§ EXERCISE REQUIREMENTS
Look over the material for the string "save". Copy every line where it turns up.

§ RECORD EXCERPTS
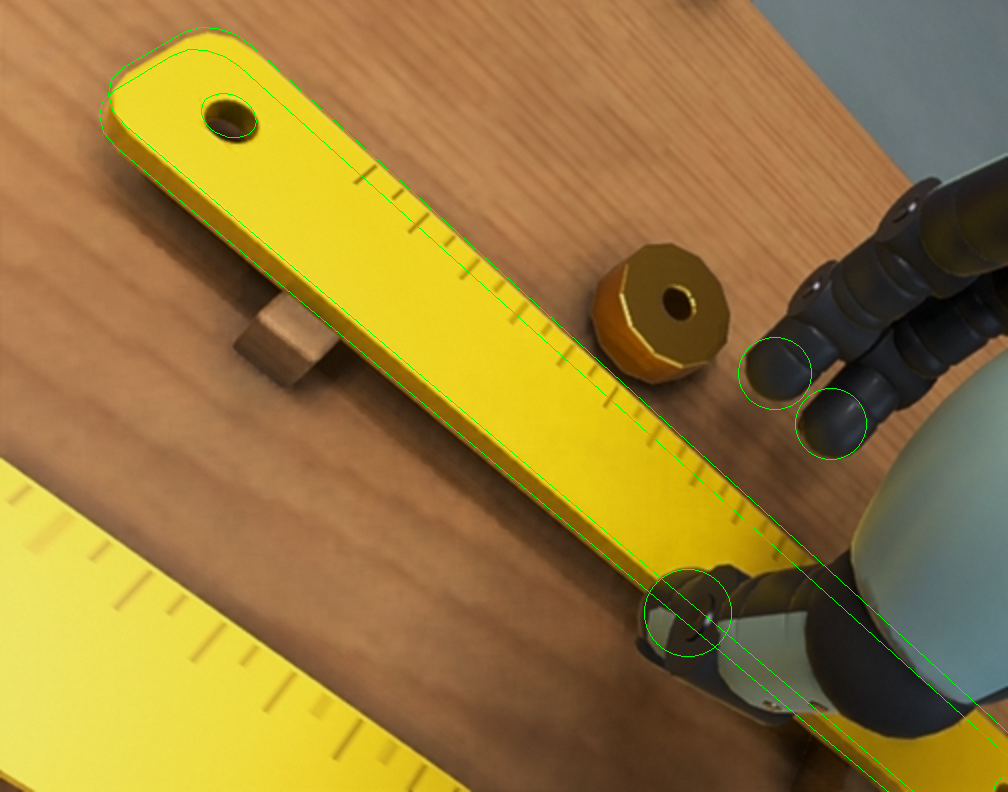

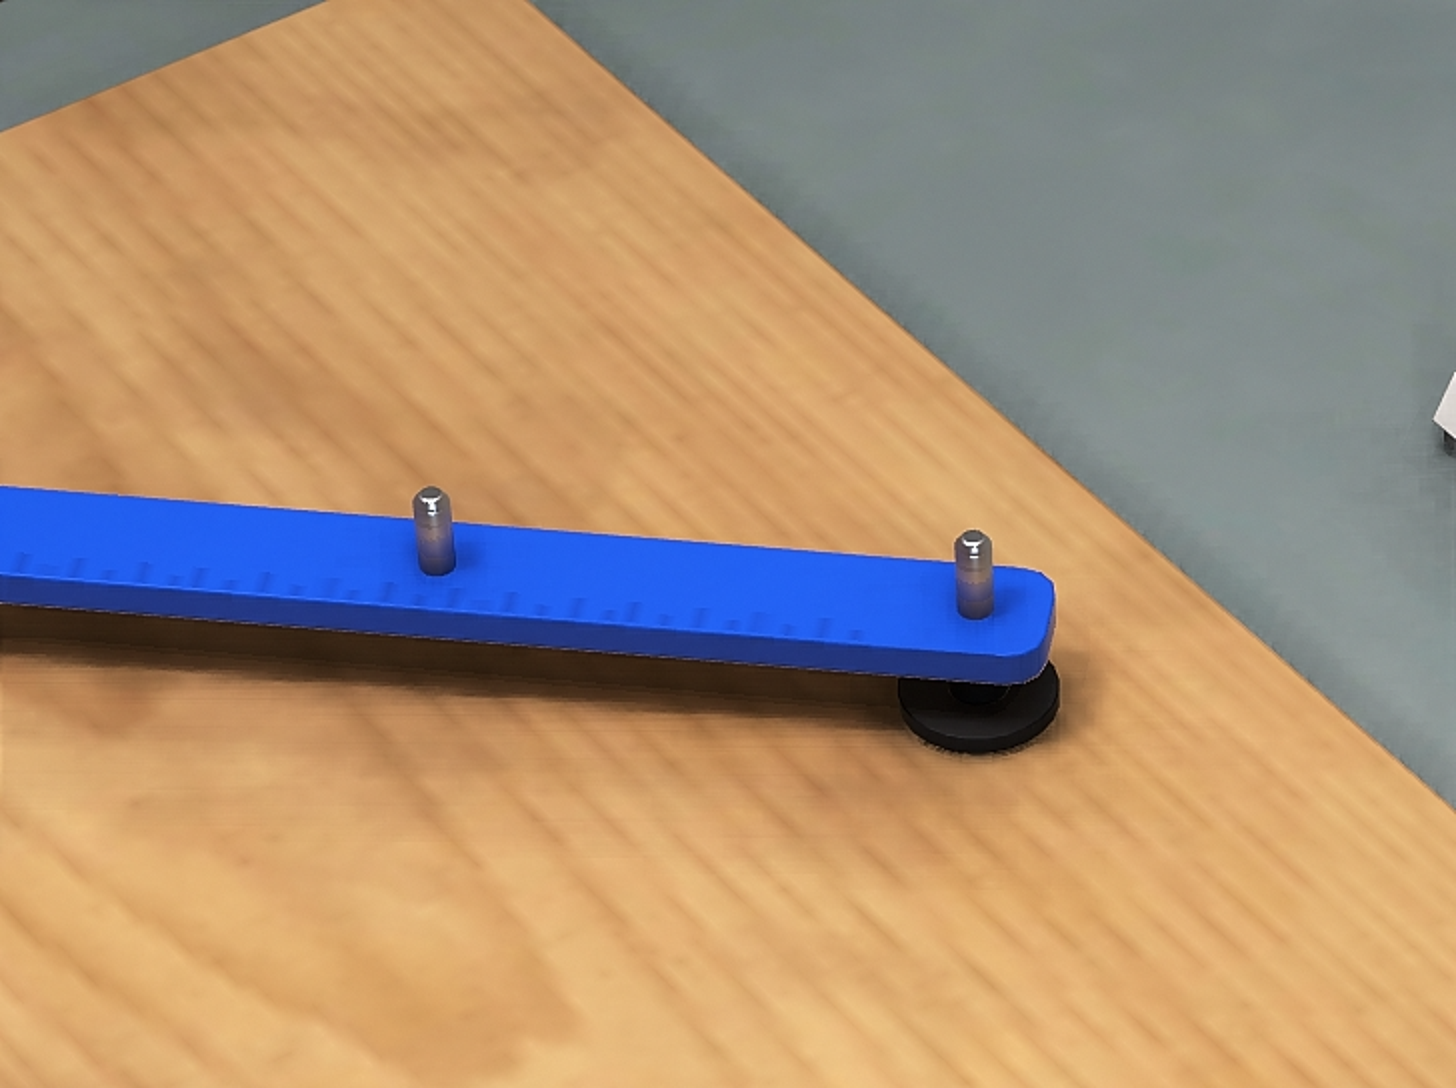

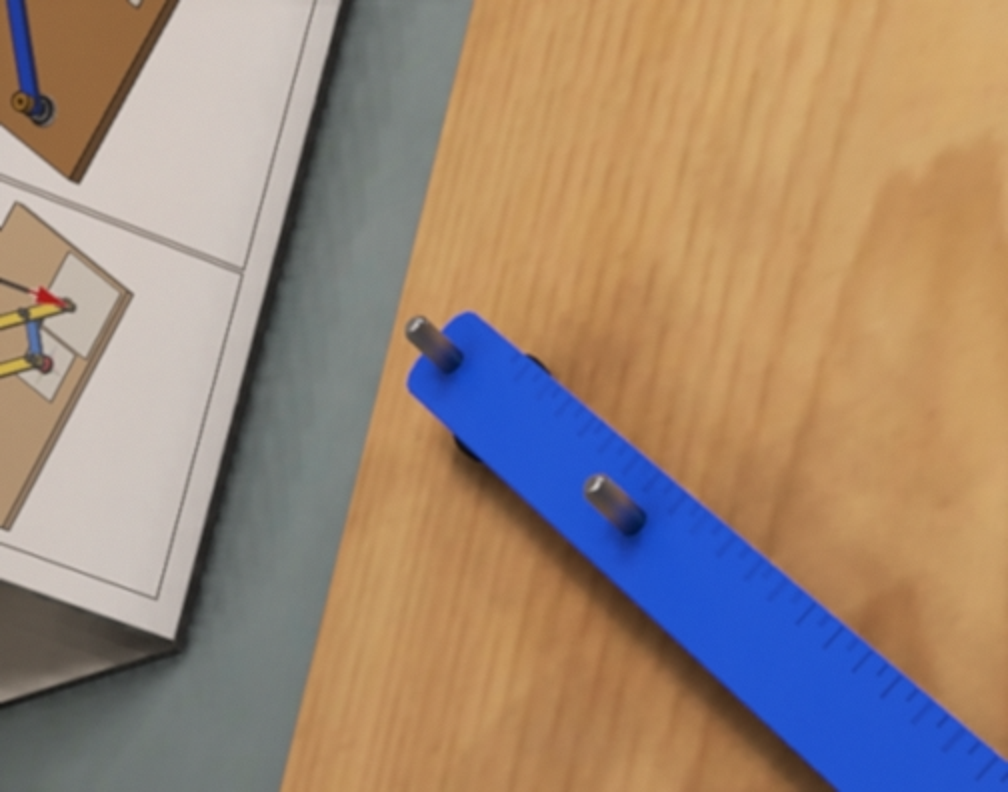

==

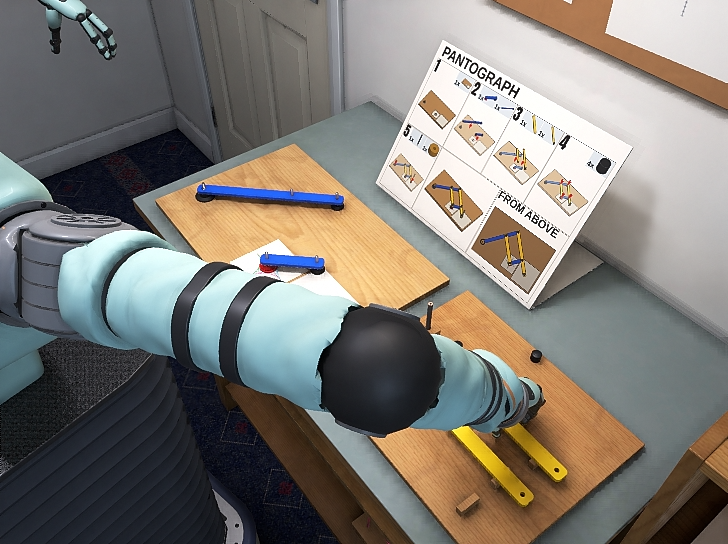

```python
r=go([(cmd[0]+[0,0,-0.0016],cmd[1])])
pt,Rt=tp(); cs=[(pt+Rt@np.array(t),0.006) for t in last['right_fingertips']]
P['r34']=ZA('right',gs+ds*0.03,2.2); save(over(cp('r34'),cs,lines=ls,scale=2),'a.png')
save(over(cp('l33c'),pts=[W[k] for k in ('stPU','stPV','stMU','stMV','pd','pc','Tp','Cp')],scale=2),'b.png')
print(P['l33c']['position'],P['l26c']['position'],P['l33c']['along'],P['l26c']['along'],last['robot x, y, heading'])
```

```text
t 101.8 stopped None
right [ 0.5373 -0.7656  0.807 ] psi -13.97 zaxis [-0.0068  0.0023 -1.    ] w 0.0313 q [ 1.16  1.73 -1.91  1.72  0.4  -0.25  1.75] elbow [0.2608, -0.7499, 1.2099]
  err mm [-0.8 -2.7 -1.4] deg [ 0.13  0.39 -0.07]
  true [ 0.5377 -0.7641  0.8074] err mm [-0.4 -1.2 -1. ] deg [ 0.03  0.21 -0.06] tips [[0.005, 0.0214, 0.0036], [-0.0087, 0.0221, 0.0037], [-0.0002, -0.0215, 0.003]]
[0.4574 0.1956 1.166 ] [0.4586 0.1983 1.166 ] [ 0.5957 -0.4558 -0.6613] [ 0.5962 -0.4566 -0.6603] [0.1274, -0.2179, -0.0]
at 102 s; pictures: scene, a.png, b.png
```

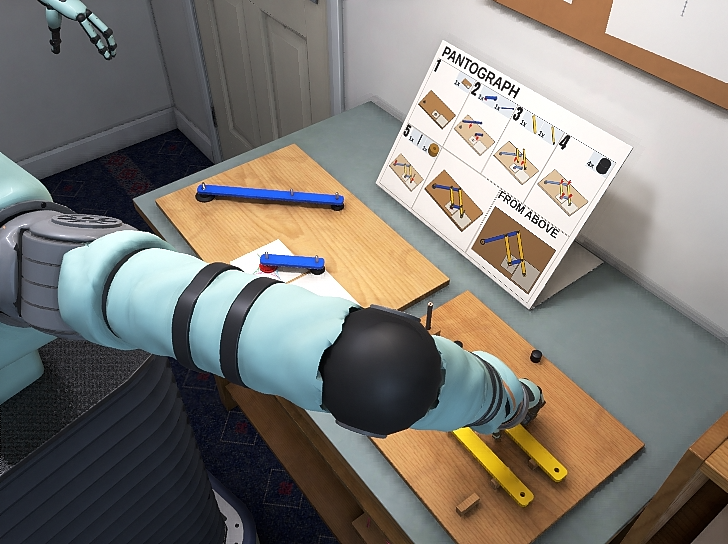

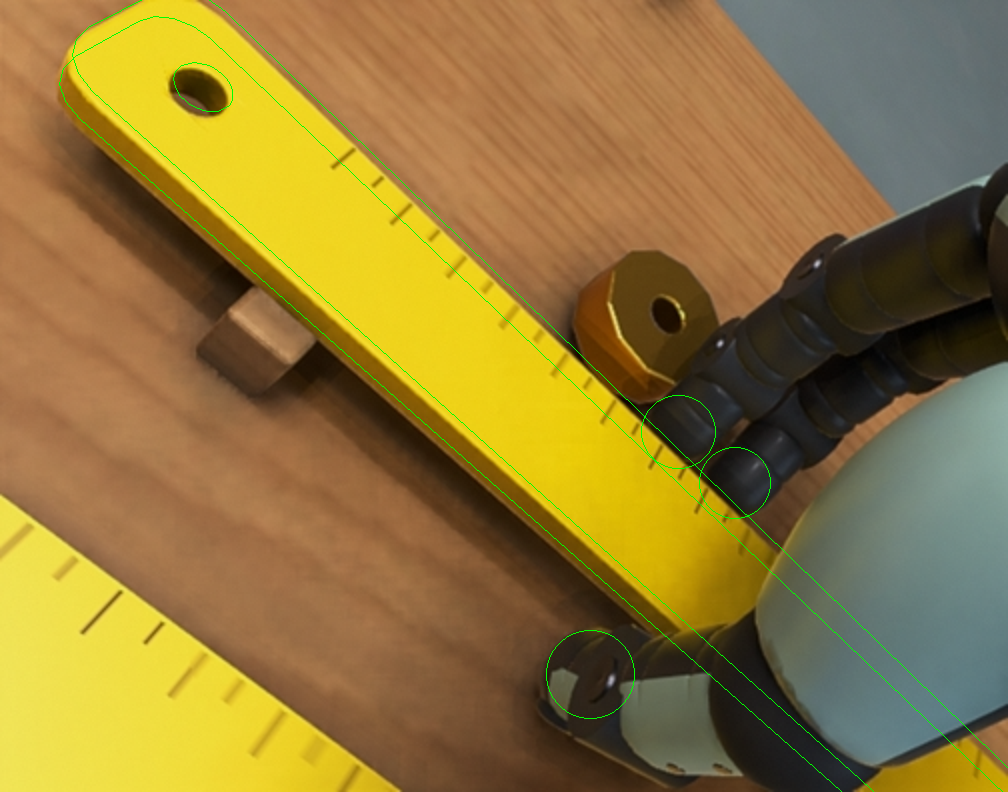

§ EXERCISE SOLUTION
P['r34']=ZA('right',gs+ds*0.03,2.2); save(over(cp('r34'),cs,lines=ls,scale=2),'a.png')
save(over(cp('l33c'),pts=[W[k] for k in ('stPU','stPV','stMU','stMV','pd','pc','Tp','Cp')],scale=2),'b.png')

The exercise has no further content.